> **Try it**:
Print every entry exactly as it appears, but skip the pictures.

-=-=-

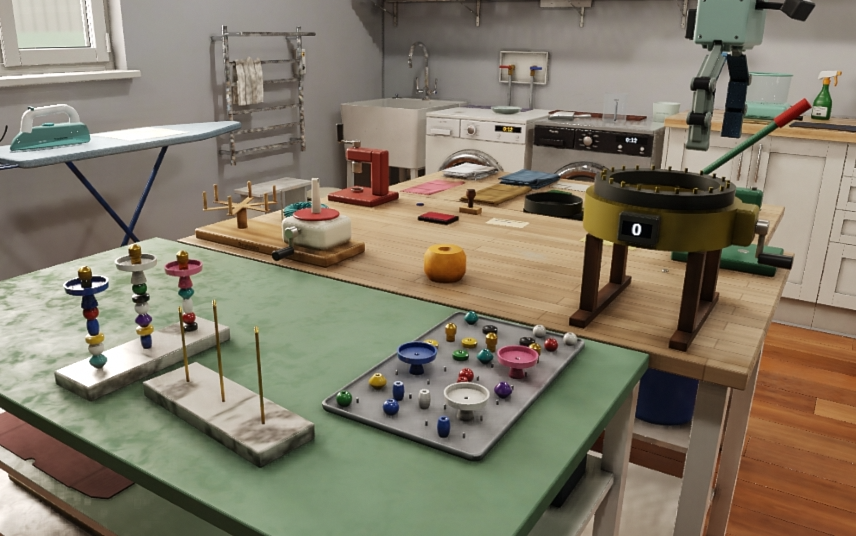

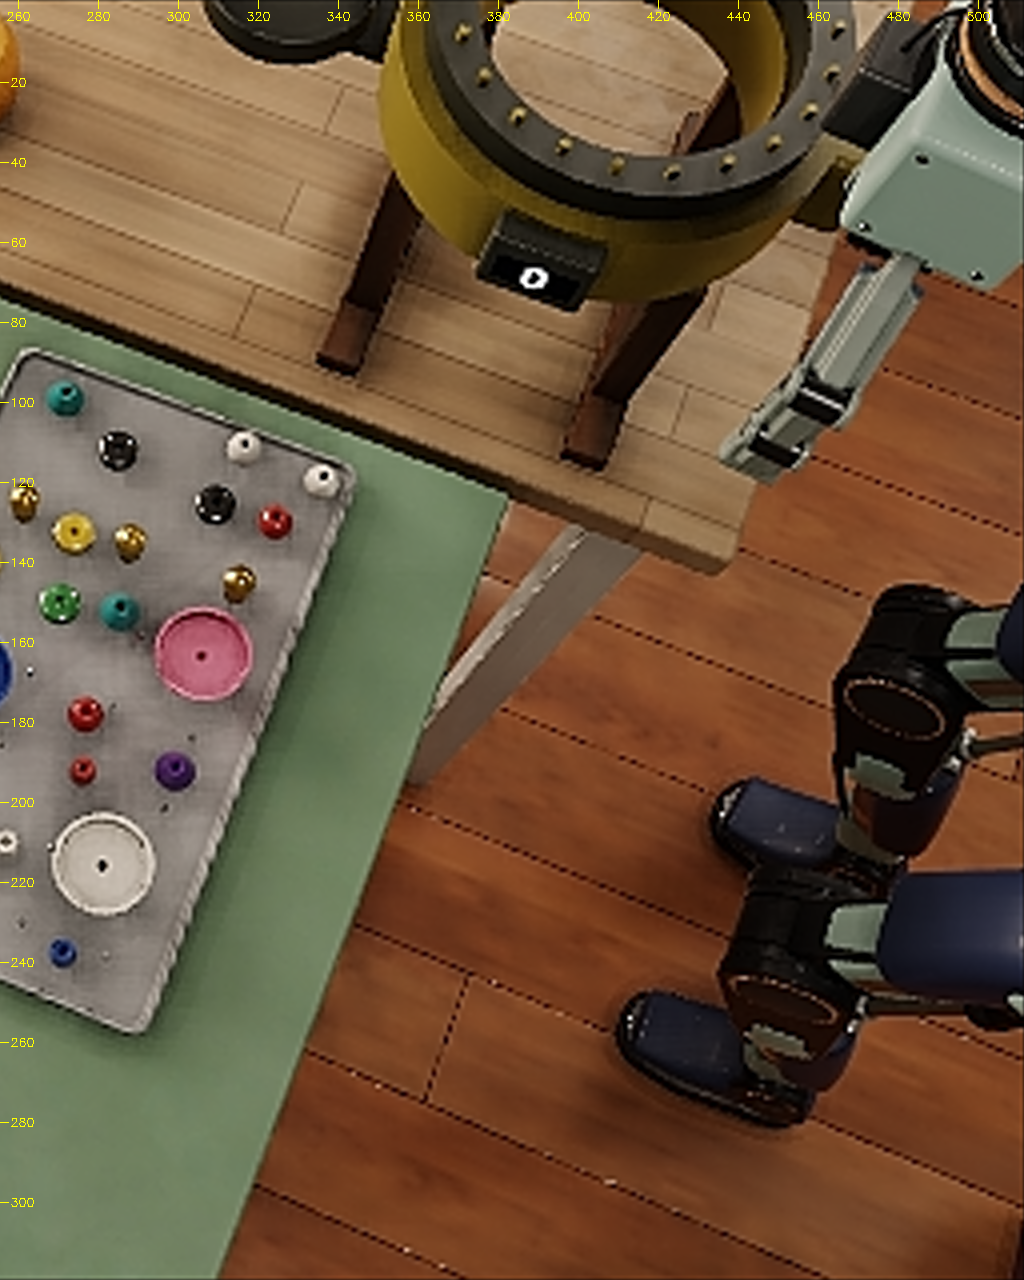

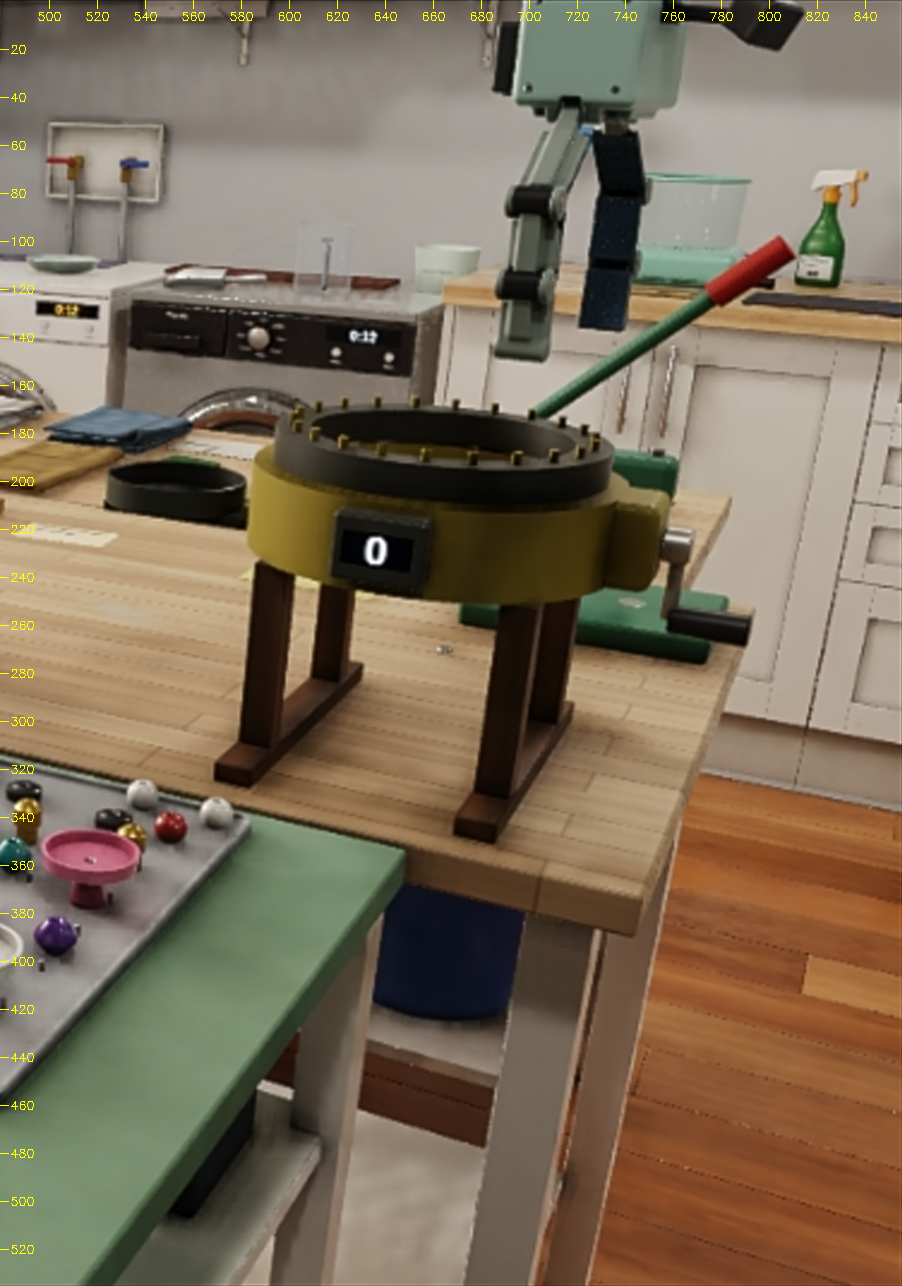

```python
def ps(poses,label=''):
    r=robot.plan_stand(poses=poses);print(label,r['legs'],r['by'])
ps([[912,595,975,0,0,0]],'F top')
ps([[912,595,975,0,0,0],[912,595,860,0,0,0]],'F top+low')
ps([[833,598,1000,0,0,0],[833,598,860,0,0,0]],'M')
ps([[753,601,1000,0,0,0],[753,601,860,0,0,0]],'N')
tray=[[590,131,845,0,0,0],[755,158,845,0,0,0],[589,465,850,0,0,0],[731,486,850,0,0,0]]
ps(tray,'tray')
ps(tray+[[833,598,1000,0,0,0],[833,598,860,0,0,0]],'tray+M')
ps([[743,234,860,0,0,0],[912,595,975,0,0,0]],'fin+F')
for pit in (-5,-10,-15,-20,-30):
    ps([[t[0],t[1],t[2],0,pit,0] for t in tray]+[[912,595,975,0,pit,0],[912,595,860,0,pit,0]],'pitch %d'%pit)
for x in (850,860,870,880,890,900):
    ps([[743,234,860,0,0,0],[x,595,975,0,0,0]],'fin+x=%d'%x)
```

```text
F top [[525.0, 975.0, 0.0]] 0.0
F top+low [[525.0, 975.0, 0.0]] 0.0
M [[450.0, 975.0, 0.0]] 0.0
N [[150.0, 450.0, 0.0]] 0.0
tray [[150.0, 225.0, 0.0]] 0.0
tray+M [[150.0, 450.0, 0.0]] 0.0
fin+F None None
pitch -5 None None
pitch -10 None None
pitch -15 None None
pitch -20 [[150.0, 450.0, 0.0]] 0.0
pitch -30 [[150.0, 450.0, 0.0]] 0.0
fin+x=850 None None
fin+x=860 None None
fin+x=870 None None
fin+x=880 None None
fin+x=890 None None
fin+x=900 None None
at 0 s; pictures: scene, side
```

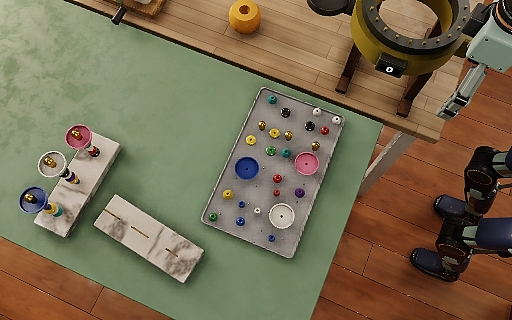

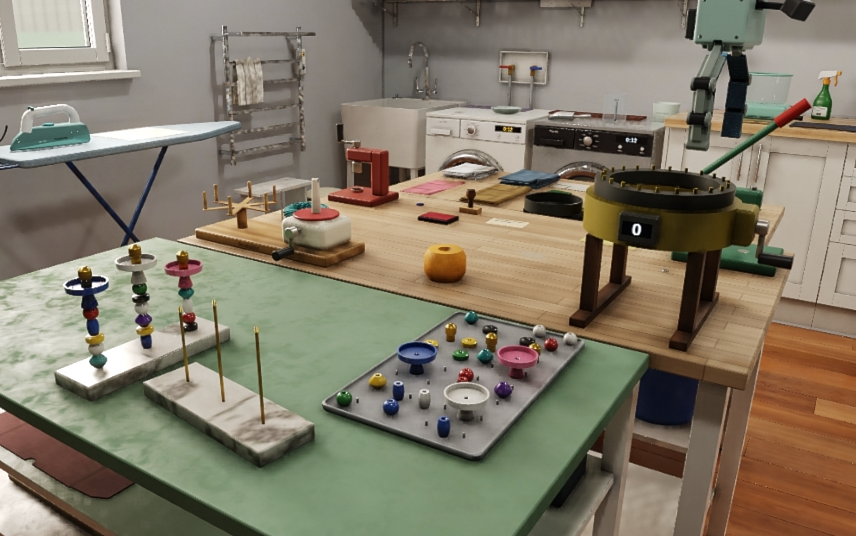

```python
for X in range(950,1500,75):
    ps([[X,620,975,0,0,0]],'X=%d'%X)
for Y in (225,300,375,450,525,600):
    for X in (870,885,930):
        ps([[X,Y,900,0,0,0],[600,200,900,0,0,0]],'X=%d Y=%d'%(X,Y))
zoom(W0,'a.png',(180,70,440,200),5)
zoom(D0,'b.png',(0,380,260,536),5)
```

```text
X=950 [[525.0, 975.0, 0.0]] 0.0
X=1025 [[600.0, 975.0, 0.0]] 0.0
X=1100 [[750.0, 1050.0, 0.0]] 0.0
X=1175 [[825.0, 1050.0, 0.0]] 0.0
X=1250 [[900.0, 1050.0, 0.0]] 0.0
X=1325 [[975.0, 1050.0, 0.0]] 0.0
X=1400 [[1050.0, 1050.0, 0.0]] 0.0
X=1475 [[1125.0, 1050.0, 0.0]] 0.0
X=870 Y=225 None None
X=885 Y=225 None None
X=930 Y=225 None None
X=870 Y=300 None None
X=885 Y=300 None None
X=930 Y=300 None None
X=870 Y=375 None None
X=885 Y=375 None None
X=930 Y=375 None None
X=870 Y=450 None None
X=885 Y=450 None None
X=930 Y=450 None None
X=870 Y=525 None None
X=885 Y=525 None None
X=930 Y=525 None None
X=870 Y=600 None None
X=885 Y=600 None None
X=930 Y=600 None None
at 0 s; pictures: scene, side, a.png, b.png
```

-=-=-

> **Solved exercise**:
```python
def ps(poses,label=''):
    r=robot.plan_stand(poses=poses);print(label,r['legs'],r['by'])
ps([[912,595,975,0,0,0]],'F top')
ps([[912,595,975,0,0,0],[912,595,860,0,0,0]],'F top+low')
ps([[833,598,1000,0,0,0],[833,598,860,0,0,0]],'M')
ps([[753,601,1000,0,0,0],[753,601,860,0,0,0]],'N')
tray=[[590,131,845,0,0,0],[755,158,845,0,0,0],[589,465,850,0,0,0],[731,486,850,0,0,0]]
ps(tray,'tray')
ps(tray+[[833,598,1000,0,0,0],[833,598,860,0,0,0]],'tray+M')
ps([[743,234,860,0,0,0],[912,595,975,0,0,0]],'fin+F')
for pit in (-5,-10,-15,-20,-30):
    ps([[t[0],t[1],t[2],0,pit,0] for t in tray]+[[912,595,975,0,pit,0],[912,595,860,0,pit,0]],'pitch %d'%pit)
for x in (850,860,870,880,890,900):
    ps([[743,234,860,0,0,0],[x,595,975,0,0,0]],'fin+x=%d'%x)
```

```text
F top [[525.0, 975.0, 0.0]] 0.0
F top+low [[525.0, 975.0, 0.0]] 0.0
M [[450.0, 975.0, 0.0]] 0.0
N [[150.0, 450.0, 0.0]] 0.0
tray [[150.0, 225.0, 0.0]] 0.0
tray+M [[150.0, 450.0, 0.0]] 0.0
fin+F None None
pitch -5 None None
pitch -10 None None
pitch -15 None None
pitch -20 [[150.0, 450.0, 0.0]] 0.0
pitch -30 [[150.0, 450.0, 0.0]] 0.0
fin+x=850 None None
fin+x=860 None None
fin+x=870 None None
fin+x=880 None None
fin+x=890 None None
fin+x=900 None None
at 0 s; pictures: scene, side
```



```python
for X in range(950,1500,75):
    ps([[X,620,975,0,0,0]],'X=%d'%X)
for Y in (225,300,375,450,525,600):
    for X in (870,885,930):
        ps([[X,Y,900,0,0,0],[600,200,900,0,0,0]],'X=%d Y=%d'%(X,Y))
zoom(W0,'a.png',(180,70,440,200),5)
zoom(D0,'b.png',(0,380,260,536),5)
```

```text
X=950 [[525.0, 975.0, 0.0]] 0.0
X=1025 [[600.0, 975.0, 0.0]] 0.0
X=1100 [[750.0, 1050.0, 0.0]] 0.0
X=1175 [[825.0, 1050.0, 0.0]] 0.0
X=1250 [[900.0, 1050.0, 0.0]] 0.0
X=1325 [[975.0, 1050.0, 0.0]] 0.0
X=1400 [[1050.0, 1050.0, 0.0]] 0.0
X=1475 [[1125.0, 1050.0, 0.0]] 0.0
X=870 Y=225 None None
X=885 Y=225 None None
X=930 Y=225 None None
X=870 Y=300 None None
X=885 Y=300 None None
X=930 Y=300 None None
X=870 Y=375 None None
X=885 Y=375 None None
X=930 Y=375 None None
X=870 Y=450 None None
X=885 Y=450 None None
X=930 Y=450 None None
X=870 Y=525 None None
X=885 Y=525 None None
X=930 Y=525 None None
X=870 Y=600 None None
X=885 Y=600 None None
X=930 Y=600 None None
at 0 s; pictures: scene, side, a.png, b.png
```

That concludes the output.